Led Zeppelin: The Early Days
In 2003, Classic Rock related the story of how Led Zeppelin came together from the death knell of The Yardbirds
As the rain lashed down on a typically depressing summer night in Luton an era sputtered anticlimactically to its inevitable conclusion. It was July 7, 1968 and the local College of Technology was playing host to the death-rattling demise of a band once revered as the very pinnacle of Transatlantic Britpop cool, but who were now stumbling half-heartedly to the close of their shared career in relatively reduced circumstances.
As lead vocalist Keith Relf mumbled through the motions of yet another anonymous performance (habitually shaking his blond Brian Jones bangs and studiously applying his larynx to the wailing of the occasional two-year old crowd-pleasing hit), The Yardbirds’ newest recruit and sole heir apparent to their original spirit of brave experimentation, injected a moment of rare, spine-tingling dynamism into the largely lacklustre performance.
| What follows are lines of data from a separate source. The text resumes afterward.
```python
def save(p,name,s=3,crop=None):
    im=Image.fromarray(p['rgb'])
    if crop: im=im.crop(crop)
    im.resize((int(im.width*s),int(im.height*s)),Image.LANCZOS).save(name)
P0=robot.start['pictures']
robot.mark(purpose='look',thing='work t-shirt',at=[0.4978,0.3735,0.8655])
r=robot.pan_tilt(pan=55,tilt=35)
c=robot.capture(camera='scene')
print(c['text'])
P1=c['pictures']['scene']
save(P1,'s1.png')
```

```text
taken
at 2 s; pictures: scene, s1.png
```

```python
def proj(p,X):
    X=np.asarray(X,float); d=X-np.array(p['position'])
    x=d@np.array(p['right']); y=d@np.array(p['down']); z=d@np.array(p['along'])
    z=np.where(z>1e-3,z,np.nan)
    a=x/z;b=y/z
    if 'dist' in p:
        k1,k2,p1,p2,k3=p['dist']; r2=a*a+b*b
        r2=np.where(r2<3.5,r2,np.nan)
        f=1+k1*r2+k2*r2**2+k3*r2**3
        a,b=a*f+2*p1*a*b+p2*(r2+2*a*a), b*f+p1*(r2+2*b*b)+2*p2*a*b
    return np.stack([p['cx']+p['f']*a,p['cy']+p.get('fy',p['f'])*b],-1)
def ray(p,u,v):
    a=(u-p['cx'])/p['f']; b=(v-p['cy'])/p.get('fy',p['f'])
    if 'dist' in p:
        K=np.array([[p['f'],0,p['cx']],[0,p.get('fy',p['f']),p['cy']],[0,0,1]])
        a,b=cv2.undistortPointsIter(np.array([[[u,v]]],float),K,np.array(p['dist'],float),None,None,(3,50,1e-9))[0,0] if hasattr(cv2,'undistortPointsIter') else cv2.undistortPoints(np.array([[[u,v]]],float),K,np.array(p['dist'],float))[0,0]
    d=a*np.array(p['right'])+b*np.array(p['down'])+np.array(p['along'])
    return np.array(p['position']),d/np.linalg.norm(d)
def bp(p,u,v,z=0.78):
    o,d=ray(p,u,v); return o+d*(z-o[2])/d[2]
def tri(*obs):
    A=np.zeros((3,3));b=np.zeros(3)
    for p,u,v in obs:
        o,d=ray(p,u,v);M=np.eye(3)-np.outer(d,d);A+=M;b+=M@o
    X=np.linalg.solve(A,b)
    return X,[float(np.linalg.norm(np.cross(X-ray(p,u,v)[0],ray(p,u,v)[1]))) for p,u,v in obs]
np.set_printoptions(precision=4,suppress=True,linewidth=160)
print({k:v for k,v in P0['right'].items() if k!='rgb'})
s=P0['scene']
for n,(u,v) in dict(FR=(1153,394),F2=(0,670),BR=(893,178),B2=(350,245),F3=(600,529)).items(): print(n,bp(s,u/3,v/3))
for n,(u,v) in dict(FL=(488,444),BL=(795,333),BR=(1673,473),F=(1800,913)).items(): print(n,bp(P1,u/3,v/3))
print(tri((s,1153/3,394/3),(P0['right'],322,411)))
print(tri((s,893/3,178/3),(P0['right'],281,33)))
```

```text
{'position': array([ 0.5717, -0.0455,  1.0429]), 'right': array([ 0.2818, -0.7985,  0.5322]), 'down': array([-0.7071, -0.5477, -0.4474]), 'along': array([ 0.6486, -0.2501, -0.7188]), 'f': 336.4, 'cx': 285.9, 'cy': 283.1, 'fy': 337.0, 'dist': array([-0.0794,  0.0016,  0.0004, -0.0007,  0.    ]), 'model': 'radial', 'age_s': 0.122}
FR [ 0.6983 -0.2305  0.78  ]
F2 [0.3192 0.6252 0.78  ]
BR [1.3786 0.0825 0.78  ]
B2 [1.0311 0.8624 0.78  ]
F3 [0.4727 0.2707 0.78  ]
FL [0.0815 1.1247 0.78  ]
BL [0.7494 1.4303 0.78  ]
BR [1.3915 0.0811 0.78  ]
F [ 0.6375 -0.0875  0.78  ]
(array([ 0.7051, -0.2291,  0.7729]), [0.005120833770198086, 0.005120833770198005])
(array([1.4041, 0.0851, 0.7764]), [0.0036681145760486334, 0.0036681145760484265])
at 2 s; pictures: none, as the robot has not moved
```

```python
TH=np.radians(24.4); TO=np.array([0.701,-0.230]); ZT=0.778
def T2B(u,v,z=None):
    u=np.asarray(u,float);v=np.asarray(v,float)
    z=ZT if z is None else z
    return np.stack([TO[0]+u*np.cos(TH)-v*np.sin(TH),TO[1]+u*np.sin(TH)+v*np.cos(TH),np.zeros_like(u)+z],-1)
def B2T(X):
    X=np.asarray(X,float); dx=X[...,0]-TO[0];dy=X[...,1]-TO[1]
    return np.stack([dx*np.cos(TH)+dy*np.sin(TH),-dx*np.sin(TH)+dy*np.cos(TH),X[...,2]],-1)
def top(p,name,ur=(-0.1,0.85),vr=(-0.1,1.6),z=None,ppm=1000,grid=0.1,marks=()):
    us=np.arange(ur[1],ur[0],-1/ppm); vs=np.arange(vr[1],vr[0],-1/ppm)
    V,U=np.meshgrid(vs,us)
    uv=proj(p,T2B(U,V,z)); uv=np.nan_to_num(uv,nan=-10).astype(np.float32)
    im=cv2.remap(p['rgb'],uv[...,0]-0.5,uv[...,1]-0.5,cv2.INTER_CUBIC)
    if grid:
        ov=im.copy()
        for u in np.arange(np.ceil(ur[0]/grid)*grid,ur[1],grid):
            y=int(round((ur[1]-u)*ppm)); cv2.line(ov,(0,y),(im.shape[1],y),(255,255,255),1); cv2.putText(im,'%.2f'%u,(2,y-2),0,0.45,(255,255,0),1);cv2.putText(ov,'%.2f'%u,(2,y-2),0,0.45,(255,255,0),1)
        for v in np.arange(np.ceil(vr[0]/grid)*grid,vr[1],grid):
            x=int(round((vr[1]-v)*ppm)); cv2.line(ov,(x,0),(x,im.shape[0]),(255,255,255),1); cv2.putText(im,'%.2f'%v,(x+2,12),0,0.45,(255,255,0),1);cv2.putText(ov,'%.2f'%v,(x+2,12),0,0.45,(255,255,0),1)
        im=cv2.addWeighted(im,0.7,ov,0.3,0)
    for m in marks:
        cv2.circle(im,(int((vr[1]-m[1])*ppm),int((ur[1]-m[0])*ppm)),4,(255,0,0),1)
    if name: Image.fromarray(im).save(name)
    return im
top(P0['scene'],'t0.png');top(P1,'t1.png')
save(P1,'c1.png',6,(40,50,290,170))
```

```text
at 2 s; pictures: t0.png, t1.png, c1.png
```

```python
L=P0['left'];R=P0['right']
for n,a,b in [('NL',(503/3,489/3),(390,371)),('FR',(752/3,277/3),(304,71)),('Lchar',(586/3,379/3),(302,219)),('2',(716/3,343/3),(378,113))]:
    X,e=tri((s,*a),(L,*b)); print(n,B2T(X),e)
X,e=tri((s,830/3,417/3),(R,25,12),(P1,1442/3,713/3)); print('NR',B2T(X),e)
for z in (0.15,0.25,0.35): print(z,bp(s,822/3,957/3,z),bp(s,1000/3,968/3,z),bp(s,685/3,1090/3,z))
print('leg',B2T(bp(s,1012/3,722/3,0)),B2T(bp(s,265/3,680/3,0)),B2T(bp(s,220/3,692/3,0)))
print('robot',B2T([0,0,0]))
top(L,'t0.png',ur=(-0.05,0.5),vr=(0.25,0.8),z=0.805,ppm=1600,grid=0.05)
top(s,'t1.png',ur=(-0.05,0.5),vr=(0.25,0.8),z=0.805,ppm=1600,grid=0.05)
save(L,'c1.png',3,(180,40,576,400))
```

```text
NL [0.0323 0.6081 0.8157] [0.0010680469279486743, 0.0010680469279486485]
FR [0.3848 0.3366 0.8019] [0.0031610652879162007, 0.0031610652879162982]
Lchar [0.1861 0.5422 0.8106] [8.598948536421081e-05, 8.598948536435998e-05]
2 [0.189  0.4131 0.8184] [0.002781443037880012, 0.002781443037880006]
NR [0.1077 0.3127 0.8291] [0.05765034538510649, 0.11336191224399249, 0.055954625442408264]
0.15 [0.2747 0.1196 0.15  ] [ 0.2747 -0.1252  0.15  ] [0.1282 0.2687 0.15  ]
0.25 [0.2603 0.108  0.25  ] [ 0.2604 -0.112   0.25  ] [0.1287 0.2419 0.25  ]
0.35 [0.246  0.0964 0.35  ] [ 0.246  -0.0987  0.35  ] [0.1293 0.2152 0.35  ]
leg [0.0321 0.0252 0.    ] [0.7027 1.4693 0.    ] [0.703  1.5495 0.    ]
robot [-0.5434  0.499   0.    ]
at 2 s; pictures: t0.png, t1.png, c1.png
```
Midway through a new song entitled Dazed And Confused, rookie guitarist Jimmy Page produced a violin bow that he proceeded to viciously employ on the strings of his over-cranked Fender Telecaster. It was a gob-smacking gimmick, shamelessly misappropriated from Eddie Phillips of The Creation, but – plagiarism aside – it represented a tantalising glimpse into rock’s future. For with this single flamboyant gesture Page was sweeping aside the studious purism of mid-60s blues austerity and flinging open the door to the grandiose gestures and limitless possibilities of titanic 1970s mega-rock.
In short, Jimmy Page was in the process of creating a monster; a monster that was to become known the world over as Led Zeppelin.
In their heyday, The Yardbirds had been one of the most sought after and innovative bands to have emerged from the UK’s all-pervasive, early 60s R&B boom. The band’s ascendance to the embryonic rock scene’s front rank meanwhile, was nothing short of meteoric. In 1963 they inherited a plum residency at legendary blues impresario Giorgio Gomelsky’s unfeasibly hip Crawdaddy Club from the departing-for-greatness Rolling Stones. Shortly afterwards The Yardbirds' original lead guitarist, a man named Andrew 'Top' Topham, was replaced by a nimble-fingered 18-year-old fretboard prodigy by the name of Eric ‘Slowhand’ Clapton.